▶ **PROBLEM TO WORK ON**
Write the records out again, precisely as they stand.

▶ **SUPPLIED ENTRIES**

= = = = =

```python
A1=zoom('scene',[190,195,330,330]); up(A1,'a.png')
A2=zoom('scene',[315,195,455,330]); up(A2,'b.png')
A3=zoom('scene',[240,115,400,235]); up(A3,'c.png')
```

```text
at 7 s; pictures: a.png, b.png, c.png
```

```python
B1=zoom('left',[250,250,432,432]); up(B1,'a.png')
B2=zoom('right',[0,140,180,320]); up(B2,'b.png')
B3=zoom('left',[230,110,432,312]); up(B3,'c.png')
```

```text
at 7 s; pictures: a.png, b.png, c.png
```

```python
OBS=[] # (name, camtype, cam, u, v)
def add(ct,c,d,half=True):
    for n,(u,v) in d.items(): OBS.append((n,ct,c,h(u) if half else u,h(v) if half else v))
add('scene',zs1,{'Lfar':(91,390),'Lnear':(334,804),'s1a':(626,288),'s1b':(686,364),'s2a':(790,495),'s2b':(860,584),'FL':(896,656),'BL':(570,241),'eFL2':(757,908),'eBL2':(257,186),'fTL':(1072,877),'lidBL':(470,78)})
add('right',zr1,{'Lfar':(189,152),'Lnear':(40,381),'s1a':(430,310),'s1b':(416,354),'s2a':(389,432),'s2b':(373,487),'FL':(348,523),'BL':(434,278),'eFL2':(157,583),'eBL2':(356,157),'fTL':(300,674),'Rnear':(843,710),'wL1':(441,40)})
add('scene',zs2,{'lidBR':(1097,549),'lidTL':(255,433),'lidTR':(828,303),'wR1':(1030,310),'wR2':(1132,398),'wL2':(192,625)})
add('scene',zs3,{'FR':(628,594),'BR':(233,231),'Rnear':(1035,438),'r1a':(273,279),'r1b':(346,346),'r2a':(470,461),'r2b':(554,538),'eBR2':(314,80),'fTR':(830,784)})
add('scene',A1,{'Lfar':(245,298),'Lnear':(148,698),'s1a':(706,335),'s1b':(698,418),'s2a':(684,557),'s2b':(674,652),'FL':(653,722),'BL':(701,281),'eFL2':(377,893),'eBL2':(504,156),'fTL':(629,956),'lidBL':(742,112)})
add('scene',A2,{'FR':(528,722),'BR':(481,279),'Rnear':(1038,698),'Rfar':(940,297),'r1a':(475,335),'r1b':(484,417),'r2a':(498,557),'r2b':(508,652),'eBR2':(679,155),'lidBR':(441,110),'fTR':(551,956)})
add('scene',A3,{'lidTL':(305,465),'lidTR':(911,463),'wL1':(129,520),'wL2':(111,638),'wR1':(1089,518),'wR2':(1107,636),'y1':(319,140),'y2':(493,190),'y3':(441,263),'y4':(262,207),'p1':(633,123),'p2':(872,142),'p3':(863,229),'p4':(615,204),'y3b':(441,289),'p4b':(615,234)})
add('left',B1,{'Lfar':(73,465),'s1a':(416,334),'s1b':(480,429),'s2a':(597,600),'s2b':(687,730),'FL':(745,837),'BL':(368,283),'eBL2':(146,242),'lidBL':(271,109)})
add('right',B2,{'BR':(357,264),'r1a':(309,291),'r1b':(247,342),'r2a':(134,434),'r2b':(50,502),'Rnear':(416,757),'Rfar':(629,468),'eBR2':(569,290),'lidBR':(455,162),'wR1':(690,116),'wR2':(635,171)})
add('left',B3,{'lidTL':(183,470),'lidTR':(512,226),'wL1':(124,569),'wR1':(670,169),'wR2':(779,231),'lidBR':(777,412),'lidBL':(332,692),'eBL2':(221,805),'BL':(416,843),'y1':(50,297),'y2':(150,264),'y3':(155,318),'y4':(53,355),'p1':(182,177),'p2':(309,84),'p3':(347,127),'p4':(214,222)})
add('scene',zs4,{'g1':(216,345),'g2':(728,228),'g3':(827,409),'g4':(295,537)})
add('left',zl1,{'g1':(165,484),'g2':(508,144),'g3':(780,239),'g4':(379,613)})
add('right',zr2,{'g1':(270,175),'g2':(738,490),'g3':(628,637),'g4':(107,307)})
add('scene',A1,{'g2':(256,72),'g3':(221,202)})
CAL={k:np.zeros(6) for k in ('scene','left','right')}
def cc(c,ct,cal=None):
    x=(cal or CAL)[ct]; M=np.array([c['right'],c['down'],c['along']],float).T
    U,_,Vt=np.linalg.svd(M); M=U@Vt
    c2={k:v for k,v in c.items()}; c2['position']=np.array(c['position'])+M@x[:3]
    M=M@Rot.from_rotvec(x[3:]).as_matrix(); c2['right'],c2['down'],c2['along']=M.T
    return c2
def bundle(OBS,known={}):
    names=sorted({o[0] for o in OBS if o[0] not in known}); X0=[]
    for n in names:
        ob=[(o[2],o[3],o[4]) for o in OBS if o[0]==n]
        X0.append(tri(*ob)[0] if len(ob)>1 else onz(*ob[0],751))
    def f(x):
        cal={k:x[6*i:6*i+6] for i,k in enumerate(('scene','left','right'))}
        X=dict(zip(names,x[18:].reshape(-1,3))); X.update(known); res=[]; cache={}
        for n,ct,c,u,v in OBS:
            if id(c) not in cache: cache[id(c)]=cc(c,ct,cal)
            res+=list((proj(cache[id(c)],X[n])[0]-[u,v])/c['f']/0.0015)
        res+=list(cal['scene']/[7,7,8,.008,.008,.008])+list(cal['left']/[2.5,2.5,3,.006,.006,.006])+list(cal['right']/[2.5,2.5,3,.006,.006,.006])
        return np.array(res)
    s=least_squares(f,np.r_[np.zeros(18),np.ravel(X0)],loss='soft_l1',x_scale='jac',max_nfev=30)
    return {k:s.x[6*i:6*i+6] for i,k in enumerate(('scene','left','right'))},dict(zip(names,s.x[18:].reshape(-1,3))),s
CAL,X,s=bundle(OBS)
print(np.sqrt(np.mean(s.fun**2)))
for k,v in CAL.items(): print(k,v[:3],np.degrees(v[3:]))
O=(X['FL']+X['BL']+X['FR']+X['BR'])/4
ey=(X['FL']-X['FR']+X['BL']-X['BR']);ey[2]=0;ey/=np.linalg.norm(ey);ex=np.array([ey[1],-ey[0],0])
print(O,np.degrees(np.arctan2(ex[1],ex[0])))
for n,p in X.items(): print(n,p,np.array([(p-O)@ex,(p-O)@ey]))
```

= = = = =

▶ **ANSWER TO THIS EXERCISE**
```python
A1=zoom('scene',[190,195,330,330]); up(A1,'a.png')
A2=zoom('scene',[315,195,455,330]); up(A2,'b.png')
A3=zoom('scene',[240,115,400,235]); up(A3,'c.png')
```

```text
at 7 s; pictures: a.png, b.png, c.png
```

```python
B1=zoom('left',[250,250,432,432]); up(B1,'a.png')
B2=zoom('right',[0,140,180,320]); up(B2,'b.png')
B3=zoom('left',[230,110,432,312]); up(B3,'c.png')
```

```text
at 7 s; pictures: a.png, b.png, c.png
```

```python
OBS=[] # (name, camtype, cam, u, v)
def add(ct,c,d,half=True):
    for n,(u,v) in d.items(): OBS.append((n,ct,c,h(u) if half else u,h(v) if half else v))
add('scene',zs1,{'Lfar':(91,390),'Lnear':(334,804),'s1a':(626,288),'s1b':(686,364),'s2a':(790,495),'s2b':(860,584),'FL':(896,656),'BL':(570,241),'eFL2':(757,908),'eBL2':(257,186),'fTL':(1072,877),'lidBL':(470,78)})
add('right',zr1,{'Lfar':(189,152),'Lnear':(40,381),'s1a':(430,310),'s1b':(416,354),'s2a':(389,432),'s2b':(373,487),'FL':(348,523),'BL':(434,278),'eFL2':(157,583),'eBL2':(356,157),'fTL':(300,674),'Rnear':(843,710),'wL1':(441,40)})
add('scene',zs2,{'lidBR':(1097,549),'lidTL':(255,433),'lidTR':(828,303),'wR1':(1030,310),'wR2':(1132,398),'wL2':(192,625)})
add('scene',zs3,{'FR':(628,594),'BR':(233,231),'Rnear':(1035,438),'r1a':(273,279),'r1b':(346,346),'r2a':(470,461),'r2b':(554,538),'eBR2':(314,80),'fTR':(830,784)})
add('scene',A1,{'Lfar':(245,298),'Lnear':(148,698),'s1a':(706,335),'s1b':(698,418),'s2a':(684,557),'s2b':(674,652),'FL':(653,722),'BL':(701,281),'eFL2':(377,893),'eBL2':(504,156),'fTL':(629,956),'lidBL':(742,112)})
add('scene',A2,{'FR':(528,722),'BR':(481,279),'Rnear':(1038,698),'Rfar':(940,297),'r1a':(475,335),'r1b':(484,417),'r2a':(498,557),'r2b':(508,652),'eBR2':(679,155),'lidBR':(441,110),'fTR':(551,956)})
add('scene',A3,{'lidTL':(305,465),'lidTR':(911,463),'wL1':(129,520),'wL2':(111,638),'wR1':(1089,518),'wR2':(1107,636),'y1':(319,140),'y2':(493,190),'y3':(441,263),'y4':(262,207),'p1':(633,123),'p2':(872,142),'p3':(863,229),'p4':(615,204),'y3b':(441,289),'p4b':(615,234)})
add('left',B1,{'Lfar':(73,465),'s1a':(416,334),'s1b':(480,429),'s2a':(597,600),'s2b':(687,730),'FL':(745,837),'BL':(368,283),'eBL2':(146,242),'lidBL':(271,109)})
add('right',B2,{'BR':(357,264),'r1a':(309,291),'r1b':(247,342),'r2a':(134,434),'r2b':(50,502),'Rnear':(416,757),'Rfar':(629,468),'eBR2':(569,290),'lidBR':(455,162),'wR1':(690,116),'wR2':(635,171)})
add('left',B3,{'lidTL':(183,470),'lidTR':(512,226),'wL1':(124,569),'wR1':(670,169),'wR2':(779,231),'lidBR':(777,412),'lidBL':(332,692),'eBL2':(221,805),'BL':(416,843),'y1':(50,297),'y2':(150,264),'y3':(155,318),'y4':(53,355),'p1':(182,177),'p2':(309,84),'p3':(347,127),'p4':(214,222)})
add('scene',zs4,{'g1':(216,345),'g2':(728,228),'g3':(827,409),'g4':(295,537)})
add('left',zl1,{'g1':(165,484),'g2':(508,144),'g3':(780,239),'g4':(379,613)})
add('right',zr2,{'g1':(270,175),'g2':(738,490),'g3':(628,637),'g4':(107,307)})
add('scene',A1,{'g2':(256,72),'g3':(221,202)})
CAL={k:np.zeros(6) for k in ('scene','left','right')}
def cc(c,ct,cal=None):
    x=(cal or CAL)[ct]; M=np.array([c['right'],c['down'],c['along']],float).T
    U,_,Vt=np.linalg.svd(M); M=U@Vt
    c2={k:v for k,v in c.items()}; c2['position']=np.array(c['position'])+M@x[:3]
    M=M@Rot.from_rotvec(x[3:]).as_matrix(); c2['right'],c2['down'],c2['along']=M.T
    return c2
def bundle(OBS,known={}):
    names=sorted({o[0] for o in OBS if o[0] not in known}); X0=[]
    for n in names:
        ob=[(o[2],o[3],o[4]) for o in OBS if o[0]==n]
        X0.append(tri(*ob)[0] if len(ob)>1 else onz(*ob[0],751))
    def f(x):
        cal={k:x[6*i:6*i+6] for i,k in enumerate(('scene','left','right'))}
        X=dict(zip(names,x[18:].reshape(-1,3))); X.update(known); res=[]; cache={}
        for n,ct,c,u,v in OBS:
            if id(c) not in cache: cache[id(c)]=cc(c,ct,cal)
            res+=list((proj(cache[id(c)],X[n])[0]-[u,v])/c['f']/0.0015)
        res+=list(cal['scene']/[7,7,8,.008,.008,.008])+list(cal['left']/[2.5,2.5,3,.006,.006,.006])+list(cal['right']/[2.5,2.5,3,.006,.006,.006])
        return np.array(res)
    s=least_squares(f,np.r_[np.zeros(18),np.ravel(X0)],loss='soft_l1',x_scale='jac',max_nfev=30)
    return {k:s.x[6*i:6*i+6] for i,k in enumerate(('scene','left','right'))},dict(zip(names,s.x[18:].reshape(-1,3))),s
CAL,X,s=bundle(OBS)
print(np.sqrt(np.mean(s.fun**2)))
for k,v in CAL.items(): print(k,v[:3],np.degrees(v[3:]))
O=(X['FL']+X['BL']+X['FR']+X['BR'])/4
ey=(X['FL']-X['FR']+X['BL']-X['BR']);ey[2]=0;ey/=np.linalg.norm(ey);ex=np.array([ey[1],-ey[0],0])
print(O,np.degrees(np.arctan2(ex[1],ex[0])))
for n,p in X.items(): print(n,p,np.array([(p-O)@ex,(p-O)@ey]))
```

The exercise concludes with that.